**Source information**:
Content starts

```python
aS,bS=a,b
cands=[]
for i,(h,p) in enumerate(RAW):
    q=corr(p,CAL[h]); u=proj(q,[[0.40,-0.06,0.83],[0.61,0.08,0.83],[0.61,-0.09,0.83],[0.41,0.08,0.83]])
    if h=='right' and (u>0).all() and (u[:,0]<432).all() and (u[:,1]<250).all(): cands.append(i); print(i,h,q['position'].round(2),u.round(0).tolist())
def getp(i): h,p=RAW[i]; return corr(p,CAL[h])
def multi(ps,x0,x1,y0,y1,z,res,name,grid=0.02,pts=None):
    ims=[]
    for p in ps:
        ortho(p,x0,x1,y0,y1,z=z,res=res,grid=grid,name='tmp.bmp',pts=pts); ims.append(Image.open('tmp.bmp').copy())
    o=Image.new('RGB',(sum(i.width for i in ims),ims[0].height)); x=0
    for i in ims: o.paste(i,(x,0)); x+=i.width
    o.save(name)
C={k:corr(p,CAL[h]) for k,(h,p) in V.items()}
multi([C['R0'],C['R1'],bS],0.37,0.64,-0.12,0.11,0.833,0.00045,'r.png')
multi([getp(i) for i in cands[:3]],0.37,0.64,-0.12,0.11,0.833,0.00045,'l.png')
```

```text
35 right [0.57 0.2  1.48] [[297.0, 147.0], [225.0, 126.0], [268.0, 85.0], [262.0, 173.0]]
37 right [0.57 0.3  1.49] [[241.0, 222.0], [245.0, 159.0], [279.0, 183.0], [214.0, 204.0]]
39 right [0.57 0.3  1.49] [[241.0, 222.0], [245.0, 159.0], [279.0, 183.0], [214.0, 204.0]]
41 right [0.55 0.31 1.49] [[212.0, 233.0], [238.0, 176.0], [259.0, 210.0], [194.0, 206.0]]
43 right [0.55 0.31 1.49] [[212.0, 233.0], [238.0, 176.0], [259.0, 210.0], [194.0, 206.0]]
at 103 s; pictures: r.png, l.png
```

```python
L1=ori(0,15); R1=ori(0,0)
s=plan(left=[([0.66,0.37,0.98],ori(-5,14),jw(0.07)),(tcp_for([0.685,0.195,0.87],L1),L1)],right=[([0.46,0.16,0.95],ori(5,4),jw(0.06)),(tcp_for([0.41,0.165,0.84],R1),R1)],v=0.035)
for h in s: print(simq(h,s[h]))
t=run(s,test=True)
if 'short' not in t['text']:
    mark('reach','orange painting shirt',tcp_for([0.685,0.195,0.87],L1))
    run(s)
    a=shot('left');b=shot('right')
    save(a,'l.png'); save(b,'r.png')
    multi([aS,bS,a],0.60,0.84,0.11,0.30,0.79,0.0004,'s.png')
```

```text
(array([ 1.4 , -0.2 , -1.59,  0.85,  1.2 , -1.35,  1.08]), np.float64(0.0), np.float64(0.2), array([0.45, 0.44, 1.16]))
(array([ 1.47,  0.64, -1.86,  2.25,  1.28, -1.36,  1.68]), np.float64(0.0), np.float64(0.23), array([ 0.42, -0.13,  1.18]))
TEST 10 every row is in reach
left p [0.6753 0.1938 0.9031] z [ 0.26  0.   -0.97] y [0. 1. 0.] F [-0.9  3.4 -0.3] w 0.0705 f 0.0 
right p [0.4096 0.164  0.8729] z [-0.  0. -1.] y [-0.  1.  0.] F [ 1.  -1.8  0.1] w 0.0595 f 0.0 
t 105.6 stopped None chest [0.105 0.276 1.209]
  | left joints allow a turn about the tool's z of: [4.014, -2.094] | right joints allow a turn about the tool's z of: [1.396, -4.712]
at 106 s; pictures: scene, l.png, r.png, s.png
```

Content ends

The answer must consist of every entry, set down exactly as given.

```python
aS,bS=a,b
cands=[]
for i,(h,p) in enumerate(RAW):
    q=corr(p,CAL[h]); u=proj(q,[[0.40,-0.06,0.83],[0.61,0.08,0.83],[0.61,-0.09,0.83],[0.41,0.08,0.83]])
    if h=='right' and (u>0).all() and (u[:,0]<432).all() and (u[:,1]<250).all(): cands.append(i); print(i,h,q['position'].round(2),u.round(0).tolist())
def getp(i): h,p=RAW[i]; return corr(p,CAL[h])
def multi(ps,x0,x1,y0,y1,z,res,name,grid=0.02,pts=None):
    ims=[]
    for p in ps:
        ortho(p,x0,x1,y0,y1,z=z,res=res,grid=grid,name='tmp.bmp',pts=pts); ims.append(Image.open('tmp.bmp').copy())
    o=Image.new('RGB',(sum(i.width for i in ims),ims[0].height)); x=0
    for i in ims: o.paste(i,(x,0)); x+=i.width
    o.save(name)
C={k:corr(p,CAL[h]) for k,(h,p) in V.items()}
multi([C['R0'],C['R1'],bS],0.37,0.64,-0.12,0.11,0.833,0.00045,'r.png')
multi([getp(i) for i in cands[:3]],0.37,0.64,-0.12,0.11,0.833,0.00045,'l.png')
```

```text
35 right [0.57 0.2  1.48] [[297.0, 147.0], [225.0, 126.0], [268.0, 85.0], [262.0, 173.0]]
37 right [0.57 0.3  1.49] [[241.0, 222.0], [245.0, 159.0], [279.0, 183.0], [214.0, 204.0]]
39 right [0.57 0.3  1.49] [[241.0, 222.0], [245.0, 159.0], [279.0, 183.0], [214.0, 204.0]]
41 right [0.55 0.31 1.49] [[212.0, 233.0], [238.0, 176.0], [259.0, 210.0], [194.0, 206.0]]
43 right [0.55 0.31 1.49] [[212.0, 233.0], [238.0, 176.0], [259.0, 210.0], [194.0, 206.0]]
at 103 s; pictures: r.png, l.png
```

```python
L1=ori(0,15); R1=ori(0,0)
s=plan(left=[([0.66,0.37,0.98],ori(-5,14),jw(0.07)),(tcp_for([0.685,0.195,0.87],L1),L1)],right=[([0.46,0.16,0.95],ori(5,4),jw(0.06)),(tcp_for([0.41,0.165,0.84],R1),R1)],v=0.035)
for h in s: print(simq(h,s[h]))
t=run(s,test=True)
if 'short' not in t['text']:
    mark('reach','orange painting shirt',tcp_for([0.685,0.195,0.87],L1))
    run(s)
    a=shot('left');b=shot('right')
    save(a,'l.png'); save(b,'r.png')
    multi([aS,bS,a],0.60,0.84,0.11,0.30,0.79,0.0004,'s.png')
```

```text
(array([ 1.4 , -0.2 , -1.59,  0.85,  1.2 , -1.35,  1.08]), np.float64(0.0), np.float64(0.2), array([0.45, 0.44, 1.16]))
(array([ 1.47,  0.64, -1.86,  2.25,  1.28, -1.36,  1.68]), np.float64(0.0), np.float64(0.23), array([ 0.42, -0.13,  1.18]))
TEST 10 every row is in reach
left p [0.6753 0.1938 0.9031] z [ 0.26  0.   -0.97] y [0. 1. 0.] F [-0.9  3.4 -0.3] w 0.0705 f 0.0 
right p [0.4096 0.164  0.8729] z [-0.  0. -1.] y [-0.  1.  0.] F [ 1.  -1.8  0.1] w 0.0595 f 0.0 
t 105.6 stopped None chest [0.105 0.276 1.209]
  | left joints allow a turn about the tool's z of: [4.014, -2.094] | right joints allow a turn about the tool's z of: [1.396, -4.712]
at 106 s; pictures: scene, l.png, r.png, s.png
```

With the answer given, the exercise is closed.